The participation of private wealth underscores the growing sophistication of how the people behind the world’s biggest fortunes are managing their money, as well as how many investment firms are increasingly tapping them as sources of capital.

Blackstone Inc., KKR and Carlyle Group Inc. have already started dedicated platforms to serve the well-heeled, and the richest among them are able to become partners for some of those firms’ most high-profile — and possibly most lucrative — deals.

“They have the potential to take on long-term opportunities,” Christina Wing, founder of advisory firm Wingspan Legacy Partners, said of the ultra-rich. “They are going to come in at the same terms as institutional investors.”

Deal Shift

The pace of dealmaking by wealthy families has been steadily increasing in recent years. When Brookfield Asset Management agreed to buy Network International Holdings Plc last year, Saudi Arabia’s billionaire Olayan family contributed nearly a tenth of the £2.2 billion ($2.8 billion) purchase price for the London-listed payments processor.

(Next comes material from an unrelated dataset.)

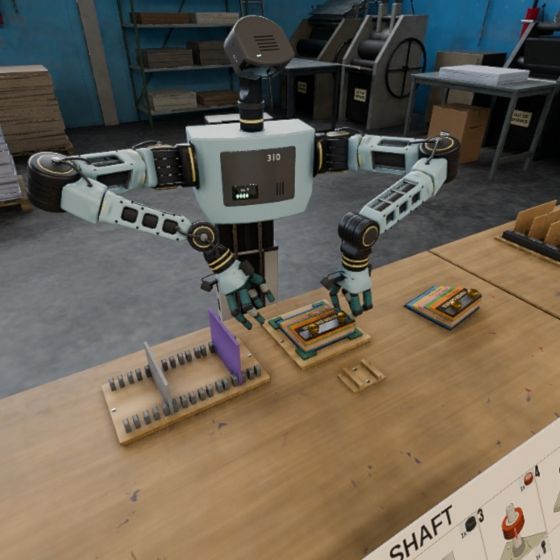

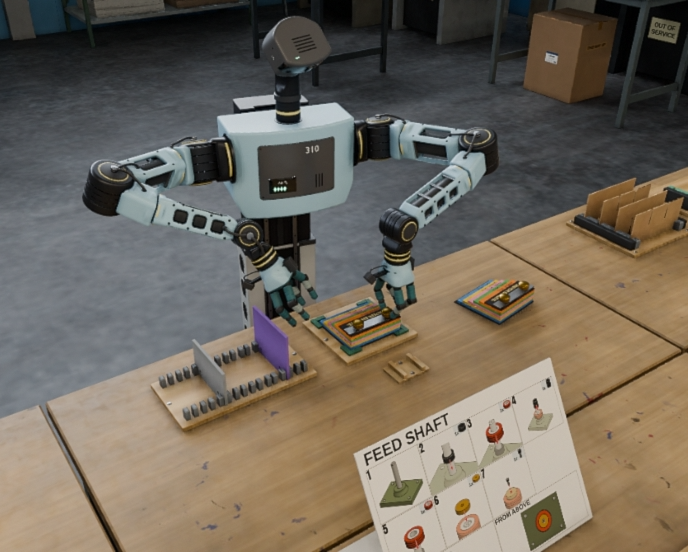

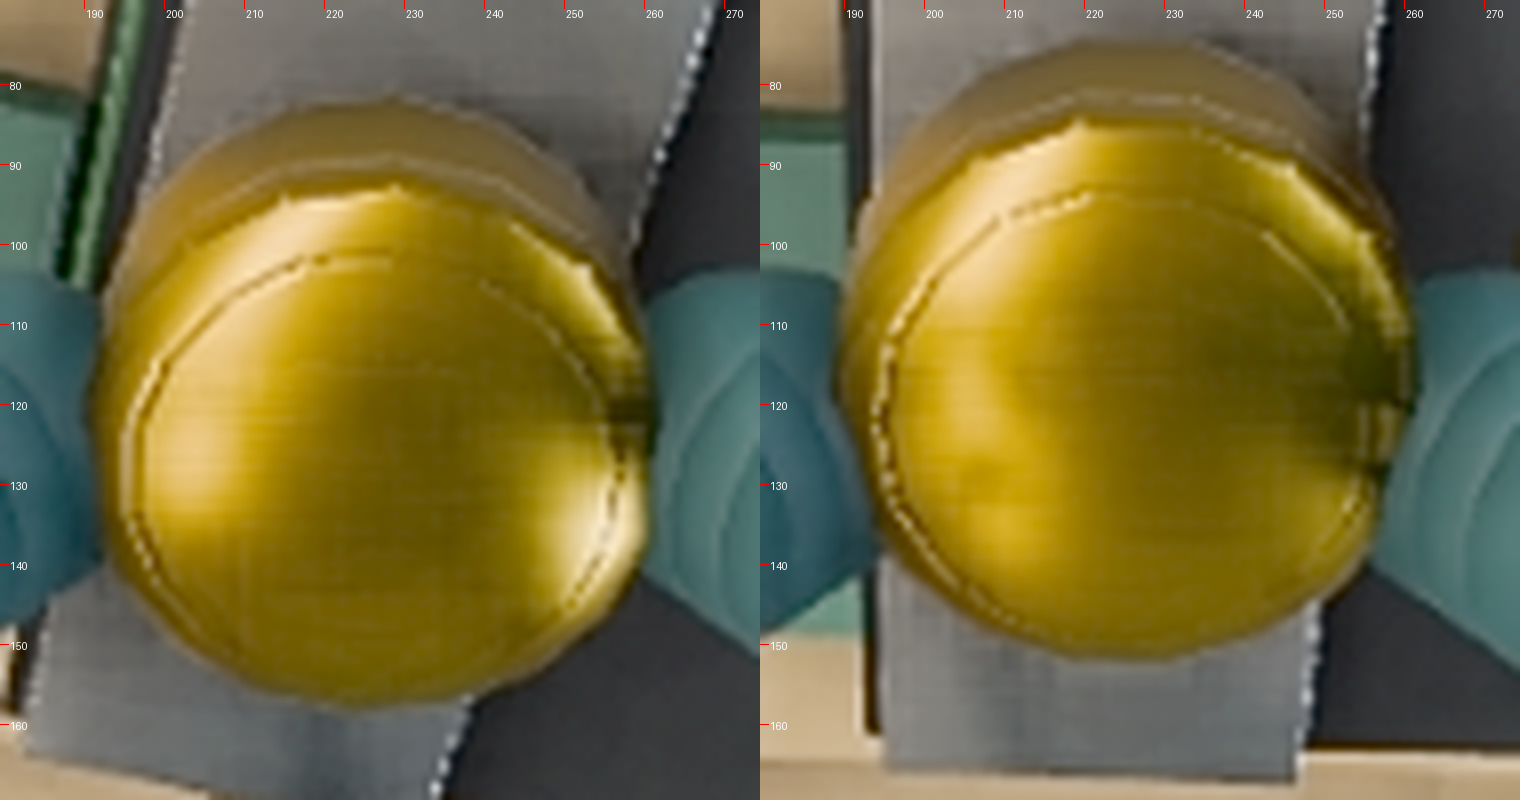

In 2022, private equity firm EQT AB teamed up with the pharmaceutical billionaires in Germany’s Struengmann family as it pursued a bid for Novartis AG’s $25 billion generic drugs business, Bloomberg News reported at the time.

Overall, the family led by identical twins Thomas and Andreas Struengmann has worked with the Swedish private equity giant on at least six major deals within the past decade, according to data compiled by Bloomberg.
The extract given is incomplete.